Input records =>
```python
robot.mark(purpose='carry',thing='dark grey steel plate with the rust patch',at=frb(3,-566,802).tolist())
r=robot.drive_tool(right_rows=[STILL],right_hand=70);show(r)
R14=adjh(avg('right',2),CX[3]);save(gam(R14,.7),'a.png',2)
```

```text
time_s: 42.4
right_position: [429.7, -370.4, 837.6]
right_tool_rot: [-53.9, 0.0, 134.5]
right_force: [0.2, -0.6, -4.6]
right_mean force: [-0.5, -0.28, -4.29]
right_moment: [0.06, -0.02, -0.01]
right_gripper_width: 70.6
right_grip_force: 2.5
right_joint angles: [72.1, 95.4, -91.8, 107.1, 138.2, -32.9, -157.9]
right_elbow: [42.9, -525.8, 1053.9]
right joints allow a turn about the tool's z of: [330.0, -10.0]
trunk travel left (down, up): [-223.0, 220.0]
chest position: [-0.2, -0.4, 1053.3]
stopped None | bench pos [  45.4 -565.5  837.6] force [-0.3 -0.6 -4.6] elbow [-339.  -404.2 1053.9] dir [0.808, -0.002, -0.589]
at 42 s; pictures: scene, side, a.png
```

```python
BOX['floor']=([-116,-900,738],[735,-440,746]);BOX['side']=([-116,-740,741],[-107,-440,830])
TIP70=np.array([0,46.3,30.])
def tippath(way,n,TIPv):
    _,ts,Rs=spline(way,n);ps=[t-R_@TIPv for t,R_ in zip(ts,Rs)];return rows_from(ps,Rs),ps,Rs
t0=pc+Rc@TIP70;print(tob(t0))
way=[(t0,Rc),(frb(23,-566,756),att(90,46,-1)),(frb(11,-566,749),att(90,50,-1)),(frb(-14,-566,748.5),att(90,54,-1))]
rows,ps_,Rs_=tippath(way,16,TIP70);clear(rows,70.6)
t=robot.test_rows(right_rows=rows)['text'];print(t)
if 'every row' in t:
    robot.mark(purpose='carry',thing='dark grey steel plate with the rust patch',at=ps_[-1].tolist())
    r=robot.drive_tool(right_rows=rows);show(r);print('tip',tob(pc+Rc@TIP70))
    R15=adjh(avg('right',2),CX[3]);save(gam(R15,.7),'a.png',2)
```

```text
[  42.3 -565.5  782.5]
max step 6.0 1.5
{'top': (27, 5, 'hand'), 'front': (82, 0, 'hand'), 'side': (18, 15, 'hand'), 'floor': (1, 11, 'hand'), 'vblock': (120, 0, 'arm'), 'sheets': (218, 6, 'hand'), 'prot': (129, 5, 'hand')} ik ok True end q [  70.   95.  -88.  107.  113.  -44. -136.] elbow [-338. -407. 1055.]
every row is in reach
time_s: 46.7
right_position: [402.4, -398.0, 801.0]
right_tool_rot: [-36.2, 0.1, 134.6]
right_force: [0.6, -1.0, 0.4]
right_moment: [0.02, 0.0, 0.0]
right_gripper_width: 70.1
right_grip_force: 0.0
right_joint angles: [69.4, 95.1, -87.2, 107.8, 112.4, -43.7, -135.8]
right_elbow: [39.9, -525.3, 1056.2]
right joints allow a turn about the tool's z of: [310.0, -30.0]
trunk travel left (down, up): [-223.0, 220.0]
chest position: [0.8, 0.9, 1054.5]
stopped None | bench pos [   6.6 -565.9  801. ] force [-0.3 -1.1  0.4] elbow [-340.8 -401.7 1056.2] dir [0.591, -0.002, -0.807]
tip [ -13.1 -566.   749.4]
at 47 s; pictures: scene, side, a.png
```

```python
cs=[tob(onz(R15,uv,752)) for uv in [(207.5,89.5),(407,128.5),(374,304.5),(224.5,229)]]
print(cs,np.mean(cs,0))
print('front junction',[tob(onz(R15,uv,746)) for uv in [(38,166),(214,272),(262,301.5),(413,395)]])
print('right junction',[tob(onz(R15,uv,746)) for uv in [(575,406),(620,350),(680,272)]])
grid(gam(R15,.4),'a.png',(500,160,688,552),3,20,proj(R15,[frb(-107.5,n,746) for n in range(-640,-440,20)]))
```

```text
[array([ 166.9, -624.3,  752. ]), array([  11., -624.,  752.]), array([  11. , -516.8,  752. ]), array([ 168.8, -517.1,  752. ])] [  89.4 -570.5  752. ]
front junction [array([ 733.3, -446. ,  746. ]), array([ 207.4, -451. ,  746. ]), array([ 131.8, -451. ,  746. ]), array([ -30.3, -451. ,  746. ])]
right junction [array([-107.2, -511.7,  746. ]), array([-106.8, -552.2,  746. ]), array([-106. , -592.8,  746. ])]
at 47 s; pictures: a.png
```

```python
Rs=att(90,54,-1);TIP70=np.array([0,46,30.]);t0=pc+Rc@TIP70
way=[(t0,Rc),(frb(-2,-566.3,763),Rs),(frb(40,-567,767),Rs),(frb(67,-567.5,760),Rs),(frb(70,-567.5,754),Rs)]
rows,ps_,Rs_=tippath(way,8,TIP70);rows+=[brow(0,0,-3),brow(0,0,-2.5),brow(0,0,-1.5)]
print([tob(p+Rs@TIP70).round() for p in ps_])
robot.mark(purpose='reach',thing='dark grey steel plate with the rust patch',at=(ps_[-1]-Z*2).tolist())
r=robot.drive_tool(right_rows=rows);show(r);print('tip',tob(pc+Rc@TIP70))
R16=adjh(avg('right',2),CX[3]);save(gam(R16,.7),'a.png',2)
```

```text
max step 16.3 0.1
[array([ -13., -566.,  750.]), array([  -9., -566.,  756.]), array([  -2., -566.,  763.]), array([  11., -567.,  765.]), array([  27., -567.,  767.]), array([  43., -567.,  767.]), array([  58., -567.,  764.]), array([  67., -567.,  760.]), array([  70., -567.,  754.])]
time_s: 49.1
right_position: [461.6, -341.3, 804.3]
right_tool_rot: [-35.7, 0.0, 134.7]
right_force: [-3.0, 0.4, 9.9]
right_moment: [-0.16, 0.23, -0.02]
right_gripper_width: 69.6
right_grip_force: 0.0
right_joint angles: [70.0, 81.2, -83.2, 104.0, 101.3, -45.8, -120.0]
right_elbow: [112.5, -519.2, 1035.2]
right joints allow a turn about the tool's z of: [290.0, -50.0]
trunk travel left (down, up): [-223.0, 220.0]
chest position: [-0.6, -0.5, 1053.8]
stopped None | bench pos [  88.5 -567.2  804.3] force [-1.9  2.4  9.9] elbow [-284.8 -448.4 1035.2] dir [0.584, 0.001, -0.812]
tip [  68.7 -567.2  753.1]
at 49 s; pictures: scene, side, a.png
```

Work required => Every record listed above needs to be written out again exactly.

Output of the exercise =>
```python
robot.mark(purpose='carry',thing='dark grey steel plate with the rust patch',at=frb(3,-566,802).tolist())
r=robot.drive_tool(right_rows=[STILL],right_hand=70);show(r)
R14=adjh(avg('right',2),CX[3]);save(gam(R14,.7),'a.png',2)
```

```text
time_s: 42.4
right_position: [429.7, -370.4, 837.6]
right_tool_rot: [-53.9, 0.0, 134.5]
right_force: [0.2, -0.6, -4.6]
right_mean force: [-0.5, -0.28, -4.29]
right_moment: [0.06, -0.02, -0.01]
right_gripper_width: 70.6
right_grip_force: 2.5
right_joint angles: [72.1, 95.4, -91.8, 107.1, 138.2, -32.9, -157.9]
right_elbow: [42.9, -525.8, 1053.9]
right joints allow a turn about the tool's z of: [330.0, -10.0]
trunk travel left (down, up): [-223.0, 220.0]
chest position: [-0.2, -0.4, 1053.3]
stopped None | bench pos [  45.4 -565.5  837.6] force [-0.3 -0.6 -4.6] elbow [-339.  -404.2 1053.9] dir [0.808, -0.002, -0.589]
at 42 s; pictures: scene, side, a.png
```

```python
BOX['floor']=([-116,-900,738],[735,-440,746]);BOX['side']=([-116,-740,741],[-107,-440,830])
TIP70=np.array([0,46.3,30.])
def tippath(way,n,TIPv):
    _,ts,Rs=spline(way,n);ps=[t-R_@TIPv for t,R_ in zip(ts,Rs)];return rows_from(ps,Rs),ps,Rs
t0=pc+Rc@TIP70;print(tob(t0))
way=[(t0,Rc),(frb(23,-566,756),att(90,46,-1)),(frb(11,-566,749),att(90,50,-1)),(frb(-14,-566,748.5),att(90,54,-1))]
rows,ps_,Rs_=tippath(way,16,TIP70);clear(rows,70.6)
t=robot.test_rows(right_rows=rows)['text'];print(t)
if 'every row' in t:
    robot.mark(purpose='carry',thing='dark grey steel plate with the rust patch',at=ps_[-1].tolist())
    r=robot.drive_tool(right_rows=rows);show(r);print('tip',tob(pc+Rc@TIP70))
    R15=adjh(avg('right',2),CX[3]);save(gam(R15,.7),'a.png',2)
```

```text
[  42.3 -565.5  782.5]
max step 6.0 1.5
{'top': (27, 5, 'hand'), 'front': (82, 0, 'hand'), 'side': (18, 15, 'hand'), 'floor': (1, 11, 'hand'), 'vblock': (120, 0, 'arm'), 'sheets': (218, 6, 'hand'), 'prot': (129, 5, 'hand')} ik ok True end q [  70.   95.  -88.  107.  113.  -44. -136.] elbow [-338. -407. 1055.]
every row is in reach
time_s: 46.7
right_position: [402.4, -398.0, 801.0]
right_tool_rot: [-36.2, 0.1, 134.6]
right_force: [0.6, -1.0, 0.4]
right_moment: [0.02, 0.0, 0.0]
right_gripper_width: 70.1
right_grip_force: 0.0
right_joint angles: [69.4, 95.1, -87.2, 107.8, 112.4, -43.7, -135.8]
right_elbow: [39.9, -525.3, 1056.2]
right joints allow a turn about the tool's z of: [310.0, -30.0]
trunk travel left (down, up): [-223.0, 220.0]
chest position: [0.8, 0.9, 1054.5]
stopped None | bench pos [   6.6 -565.9  801. ] force [-0.3 -1.1  0.4] elbow [-340.8 -401.7 1056.2] dir [0.591, -0.002, -0.807]
tip [ -13.1 -566.   749.4]
at 47 s; pictures: scene, side, a.png
```

```python
cs=[tob(onz(R15,uv,752)) for uv in [(207.5,89.5),(407,128.5),(374,304.5),(224.5,229)]]
print(cs,np.mean(cs,0))
print('front junction',[tob(onz(R15,uv,746)) for uv in [(38,166),(214,272),(262,301.5),(413,395)]])
print('right junction',[tob(onz(R15,uv,746)) for uv in [(575,406),(620,350),(680,272)]])
grid(gam(R15,.4),'a.png',(500,160,688,552),3,20,proj(R15,[frb(-107.5,n,746) for n in range(-640,-440,20)]))
```

```text
[array([ 166.9, -624.3,  752. ]), array([  11., -624.,  752.]), array([  11. , -516.8,  752. ]), array([ 168.8, -517.1,  752. ])] [  89.4 -570.5  752. ]
front junction [array([ 733.3, -446. ,  746. ]), array([ 207.4, -451. ,  746. ]), array([ 131.8, -451. ,  746. ]), array([ -30.3, -451. ,  746. ])]
right junction [array([-107.2, -511.7,  746. ]), array([-106.8, -552.2,  746. ]), array([-106. , -592.8,  746. ])]
at 47 s; pictures: a.png
```

```python
Rs=att(90,54,-1);TIP70=np.array([0,46,30.]);t0=pc+Rc@TIP70
way=[(t0,Rc),(frb(-2,-566.3,763),Rs),(frb(40,-567,767),Rs),(frb(67,-567.5,760),Rs),(frb(70,-567.5,754),Rs)]
rows,ps_,Rs_=tippath(way,8,TIP70);rows+=[brow(0,0,-3),brow(0,0,-2.5),brow(0,0,-1.5)]
print([tob(p+Rs@TIP70).round() for p in ps_])
robot.mark(purpose='reach',thing='dark grey steel plate with the rust patch',at=(ps_[-1]-Z*2).tolist())
r=robot.drive_tool(right_rows=rows);show(r);print('tip',tob(pc+Rc@TIP70))
R16=adjh(avg('right',2),CX[3]);save(gam(R16,.7),'a.png',2)
```

```text
max step 16.3 0.1
[array([ -13., -566.,  750.]), array([  -9., -566.,  756.]), array([  -2., -566.,  763.]), array([  11., -567.,  765.]), array([  27., -567.,  767.]), array([  43., -567.,  767.]), array([  58., -567.,  764.]), array([  67., -567.,  760.]), array([  70., -567.,  754.])]
time_s: 49.1
right_position: [461.6, -341.3, 804.3]
right_tool_rot: [-35.7, 0.0, 134.7]
right_force: [-3.0, 0.4, 9.9]
right_moment: [-0.16, 0.23, -0.02]
right_gripper_width: 69.6
right_grip_force: 0.0
right_joint angles: [70.0, 81.2, -83.2, 104.0, 101.3, -45.8, -120.0]
right_elbow: [112.5, -519.2, 1035.2]
right joints allow a turn about the tool's z of: [290.0, -50.0]
trunk travel left (down, up): [-223.0, 220.0]
chest position: [-0.6, -0.5, 1053.8]
stopped None | bench pos [  88.5 -567.2  804.3] force [-1.9  2.4  9.9] elbow [-284.8 -448.4 1035.2] dir [0.584, 0.001, -0.812]
tip [  68.7 -567.2  753.1]
at 49 s; pictures: scene, side, a.png
```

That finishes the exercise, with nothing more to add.